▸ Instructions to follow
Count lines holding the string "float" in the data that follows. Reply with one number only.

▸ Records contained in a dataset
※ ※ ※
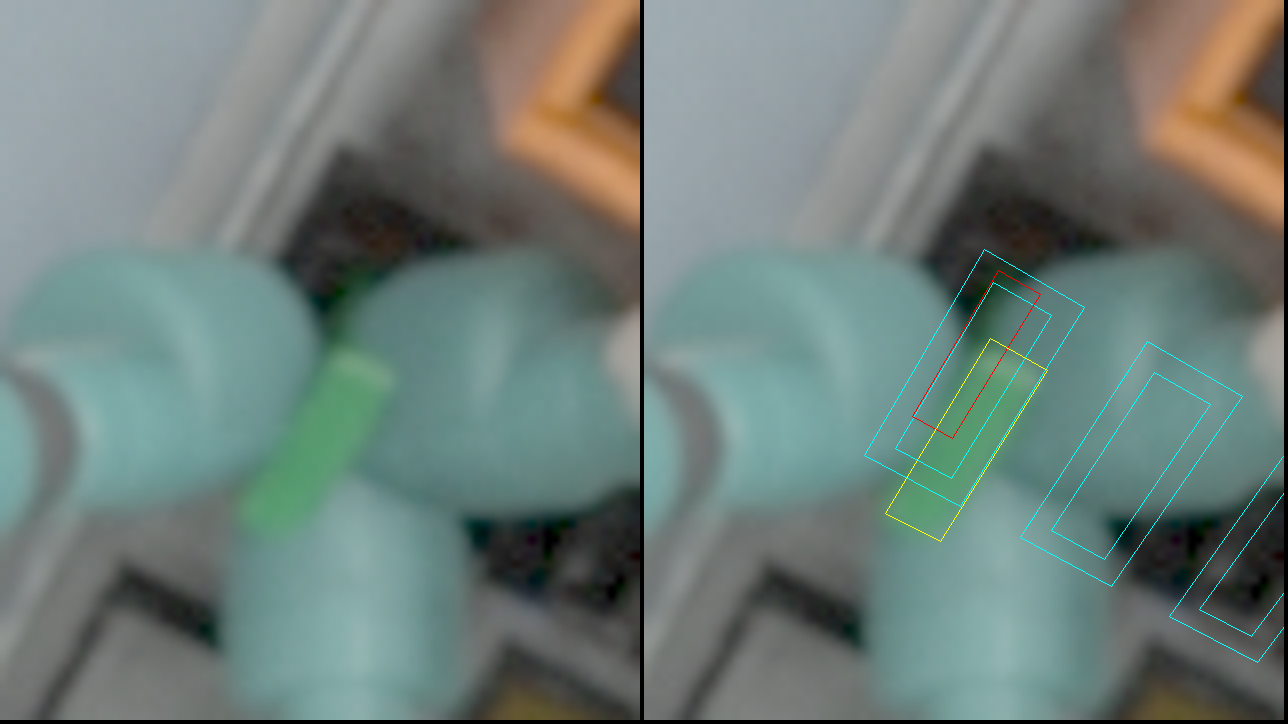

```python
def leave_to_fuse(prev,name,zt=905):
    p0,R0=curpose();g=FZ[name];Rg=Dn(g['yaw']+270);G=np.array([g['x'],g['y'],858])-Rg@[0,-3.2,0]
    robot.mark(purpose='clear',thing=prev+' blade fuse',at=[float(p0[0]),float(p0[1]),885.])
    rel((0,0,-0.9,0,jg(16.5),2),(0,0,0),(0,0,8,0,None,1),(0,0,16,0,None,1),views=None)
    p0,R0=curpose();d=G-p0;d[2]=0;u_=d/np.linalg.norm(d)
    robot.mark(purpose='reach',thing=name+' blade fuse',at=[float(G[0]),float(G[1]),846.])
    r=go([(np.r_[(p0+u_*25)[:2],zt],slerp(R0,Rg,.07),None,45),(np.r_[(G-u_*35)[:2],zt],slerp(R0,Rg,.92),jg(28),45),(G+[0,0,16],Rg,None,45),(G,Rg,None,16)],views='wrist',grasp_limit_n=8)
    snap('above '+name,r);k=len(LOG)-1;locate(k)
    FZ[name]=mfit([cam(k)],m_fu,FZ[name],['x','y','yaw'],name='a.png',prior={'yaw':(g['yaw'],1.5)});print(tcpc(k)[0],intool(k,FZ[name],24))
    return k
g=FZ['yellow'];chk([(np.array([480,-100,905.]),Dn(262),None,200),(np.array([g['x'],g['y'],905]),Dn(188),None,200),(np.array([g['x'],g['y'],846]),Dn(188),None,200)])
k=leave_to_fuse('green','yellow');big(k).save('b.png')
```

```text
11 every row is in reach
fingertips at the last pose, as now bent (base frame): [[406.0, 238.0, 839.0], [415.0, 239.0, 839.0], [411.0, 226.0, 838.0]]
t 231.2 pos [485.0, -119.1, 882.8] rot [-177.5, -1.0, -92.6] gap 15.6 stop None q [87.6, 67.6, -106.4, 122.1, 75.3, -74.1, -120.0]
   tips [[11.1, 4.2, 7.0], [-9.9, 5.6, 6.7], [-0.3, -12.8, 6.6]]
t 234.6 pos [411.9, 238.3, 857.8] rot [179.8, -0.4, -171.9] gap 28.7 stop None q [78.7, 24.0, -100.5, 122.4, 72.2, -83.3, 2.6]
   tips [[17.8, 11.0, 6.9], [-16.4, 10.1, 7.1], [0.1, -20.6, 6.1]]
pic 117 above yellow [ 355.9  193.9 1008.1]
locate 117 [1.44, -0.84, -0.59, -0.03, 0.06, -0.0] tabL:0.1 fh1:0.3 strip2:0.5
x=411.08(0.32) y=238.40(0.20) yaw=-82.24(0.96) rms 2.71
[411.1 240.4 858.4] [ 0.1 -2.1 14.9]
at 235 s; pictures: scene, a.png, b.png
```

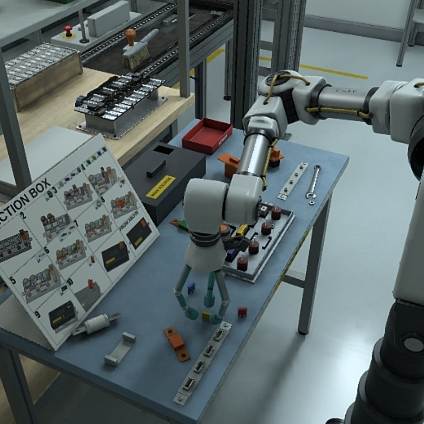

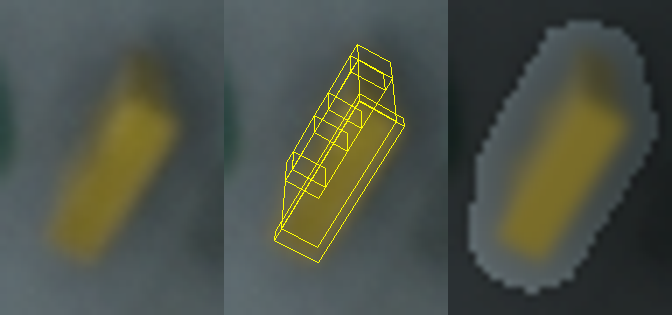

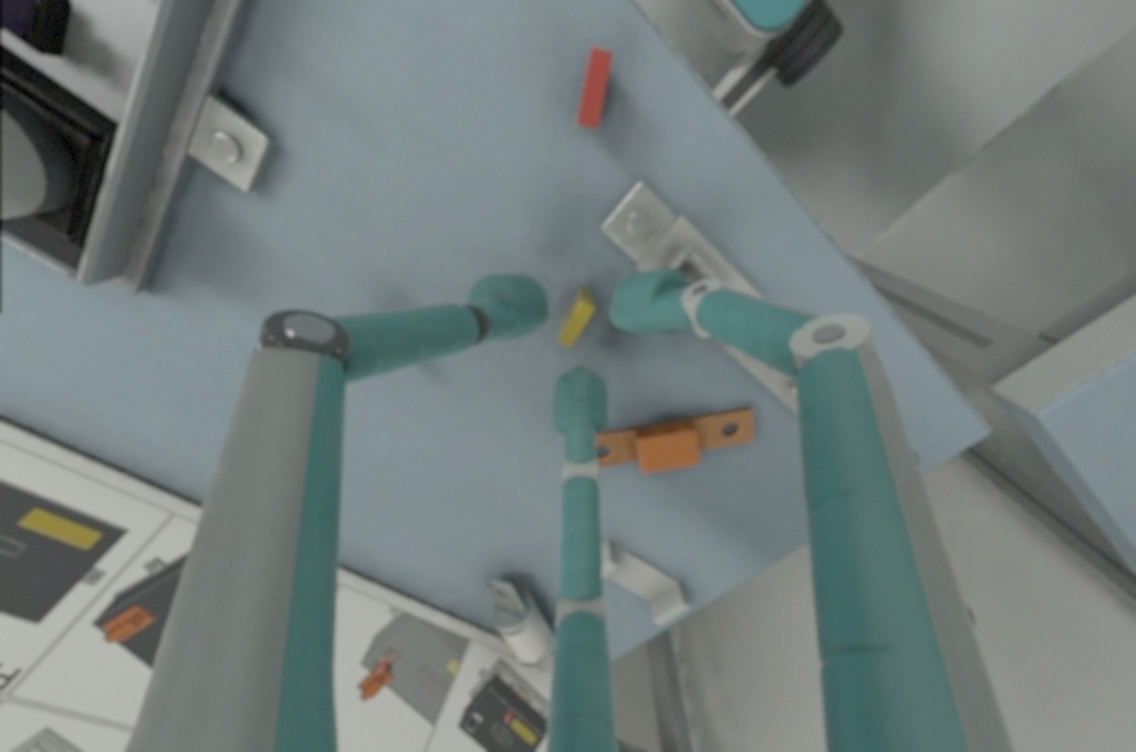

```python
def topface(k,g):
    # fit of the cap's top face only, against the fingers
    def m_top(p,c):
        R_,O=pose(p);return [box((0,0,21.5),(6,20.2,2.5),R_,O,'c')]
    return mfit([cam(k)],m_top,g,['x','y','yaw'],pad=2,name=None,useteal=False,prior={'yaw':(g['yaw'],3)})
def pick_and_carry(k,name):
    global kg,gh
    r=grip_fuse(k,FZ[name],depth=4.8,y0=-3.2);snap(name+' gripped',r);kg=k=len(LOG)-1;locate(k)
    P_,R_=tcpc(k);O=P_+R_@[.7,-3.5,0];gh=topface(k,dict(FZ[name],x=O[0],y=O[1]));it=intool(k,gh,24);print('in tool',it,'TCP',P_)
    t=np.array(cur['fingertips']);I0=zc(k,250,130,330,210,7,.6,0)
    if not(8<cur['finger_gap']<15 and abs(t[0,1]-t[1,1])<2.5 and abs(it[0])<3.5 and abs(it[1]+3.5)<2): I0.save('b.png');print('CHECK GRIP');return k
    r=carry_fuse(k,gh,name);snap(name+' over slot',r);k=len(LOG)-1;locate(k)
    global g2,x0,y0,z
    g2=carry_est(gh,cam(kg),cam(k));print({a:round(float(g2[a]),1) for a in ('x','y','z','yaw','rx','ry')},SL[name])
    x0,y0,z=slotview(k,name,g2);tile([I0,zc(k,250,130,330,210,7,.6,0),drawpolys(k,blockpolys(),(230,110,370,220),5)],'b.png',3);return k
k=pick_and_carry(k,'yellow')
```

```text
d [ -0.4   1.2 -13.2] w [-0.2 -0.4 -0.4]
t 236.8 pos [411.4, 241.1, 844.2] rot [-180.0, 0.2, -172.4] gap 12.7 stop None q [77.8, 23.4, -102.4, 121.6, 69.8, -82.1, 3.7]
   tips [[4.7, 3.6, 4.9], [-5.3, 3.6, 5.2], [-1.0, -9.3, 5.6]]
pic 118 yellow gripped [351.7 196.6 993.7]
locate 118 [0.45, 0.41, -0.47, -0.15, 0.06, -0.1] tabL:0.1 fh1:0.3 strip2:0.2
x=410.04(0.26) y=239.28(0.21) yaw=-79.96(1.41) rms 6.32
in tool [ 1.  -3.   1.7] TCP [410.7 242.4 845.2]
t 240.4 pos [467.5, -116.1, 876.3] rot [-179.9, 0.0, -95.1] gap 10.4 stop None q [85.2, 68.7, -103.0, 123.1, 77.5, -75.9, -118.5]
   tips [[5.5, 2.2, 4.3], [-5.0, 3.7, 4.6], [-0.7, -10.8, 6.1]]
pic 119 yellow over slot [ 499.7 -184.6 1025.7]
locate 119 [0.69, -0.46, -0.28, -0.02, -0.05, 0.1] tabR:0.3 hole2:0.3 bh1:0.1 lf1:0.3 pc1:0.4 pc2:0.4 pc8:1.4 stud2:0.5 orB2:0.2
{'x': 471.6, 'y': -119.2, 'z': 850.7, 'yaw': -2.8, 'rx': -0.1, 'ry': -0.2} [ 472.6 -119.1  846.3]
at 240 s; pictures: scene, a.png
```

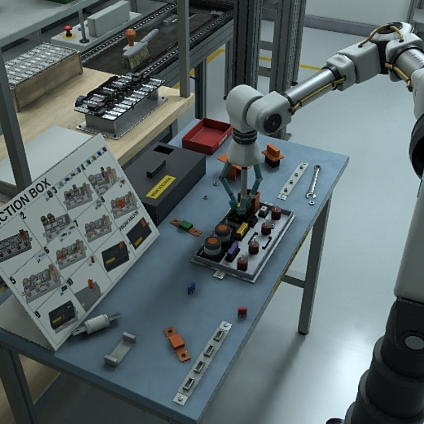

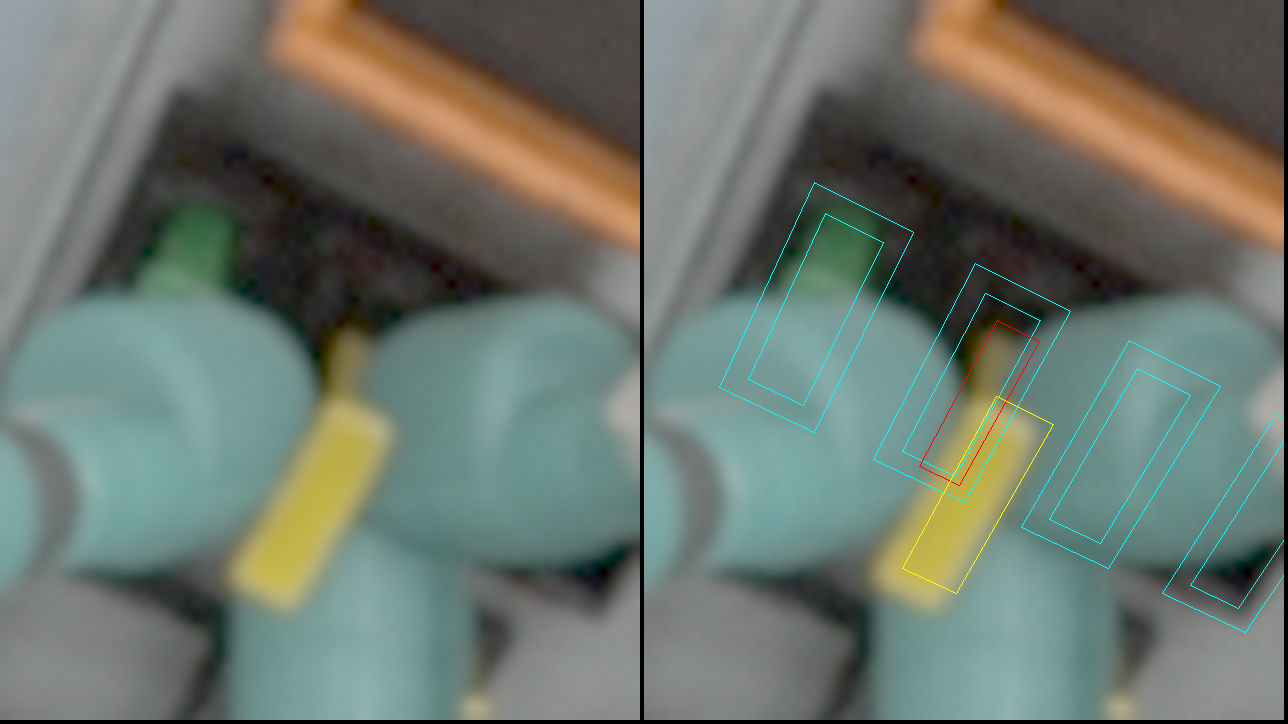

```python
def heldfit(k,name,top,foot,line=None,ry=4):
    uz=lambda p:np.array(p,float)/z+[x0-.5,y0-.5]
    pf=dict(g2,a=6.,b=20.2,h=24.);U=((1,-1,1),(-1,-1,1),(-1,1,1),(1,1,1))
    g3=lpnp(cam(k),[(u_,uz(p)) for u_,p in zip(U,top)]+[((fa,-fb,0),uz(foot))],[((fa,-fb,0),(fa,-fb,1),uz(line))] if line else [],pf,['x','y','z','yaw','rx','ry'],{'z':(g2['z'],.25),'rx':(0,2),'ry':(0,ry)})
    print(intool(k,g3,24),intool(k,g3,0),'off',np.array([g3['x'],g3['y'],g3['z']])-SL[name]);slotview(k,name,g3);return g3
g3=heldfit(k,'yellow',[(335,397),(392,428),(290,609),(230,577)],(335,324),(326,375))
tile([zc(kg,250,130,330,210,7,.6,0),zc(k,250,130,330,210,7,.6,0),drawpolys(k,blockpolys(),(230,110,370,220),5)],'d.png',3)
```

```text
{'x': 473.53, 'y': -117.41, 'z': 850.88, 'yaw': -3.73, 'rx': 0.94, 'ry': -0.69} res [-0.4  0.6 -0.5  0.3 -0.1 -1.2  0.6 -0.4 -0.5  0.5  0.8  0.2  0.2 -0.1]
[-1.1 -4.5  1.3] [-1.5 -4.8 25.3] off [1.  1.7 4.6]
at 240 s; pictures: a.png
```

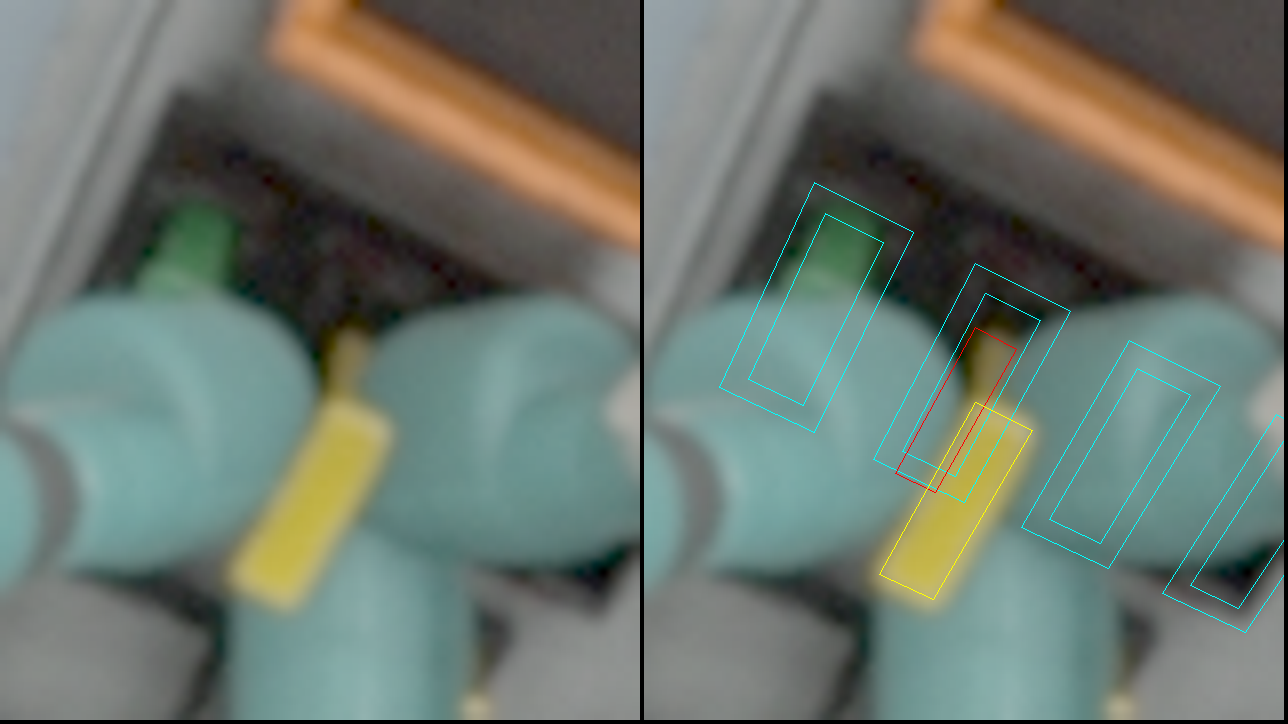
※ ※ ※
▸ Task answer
4